Dave Parker, right fielder for the Cincinnati Reds, and Al Holland, a New York Yankees' relief pitcher, said Monday they will comply with penalties handed down by baseball Commissioner Peter Ueberroth.
Parker is doing so to avoid a one-year suspension for his drug involvement of several years ago, while Holland has accepted the penalty as an alternative to a 60-day suspension.
Parker told a group of reporters around a batting cage at the Reds' spring training facility in Tampa, Fla., that he plans to play this year. He said he'll leave any challenge to Ueberroth's decision up to the major league baseball players' association.

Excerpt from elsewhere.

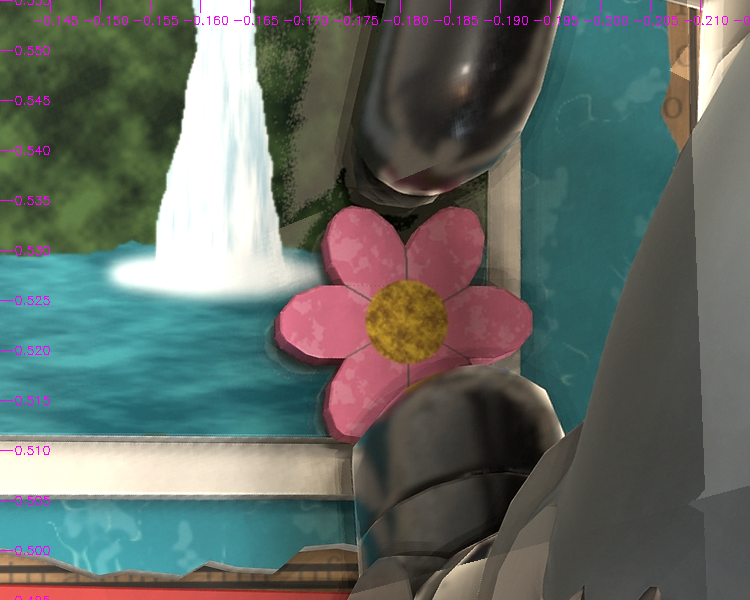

Parker is one of seven major-league players given one-year suspensions by Ueberroth. The suspensions will be held in abeyance if they agree to pay 10% of their salaries to drug rehabilitation programs, accept periodic drug testing and perform public service work. Parker's fine would amount to about $120,000.
Holland was one of four players who could be suspended for 60 days under Ueberroth's action on drug involvement. However, those players instead can agree to donate 5% of their 1986 salaries to a drug prevention facility or program, random drug testing for the remainder of their careers and 50 hours of drug-related community service this year.
"I wanted to wait until I had all the ins and out of it," Holland said in Fort Lauderdale, Fla. "Now, I have a grasp of everything that happened. I feel part of it isn't fair, but you can't have your cake and eat it, too. The most important thing is we want to put it behind us. We were wrong."
Left-handed reliever Gary Lavelle, plagued by elbow miseries throughout much of 1985, again has a tender left elbow and will be unable to throw competitively for three weeks, the Toronto Blue Jays announced at Dunedin, Fla.
Lavelle, 37, who posted a 5-7 record with eight saves and an earned-run average of 3.10 in 72 innings last season, was examined by team doctors after having to leave the field during the club's workout.
The Houston Astros announced in Kissimmee, Fla., that they have signed second-year first baseman Glenn Davis to a new one-year contract.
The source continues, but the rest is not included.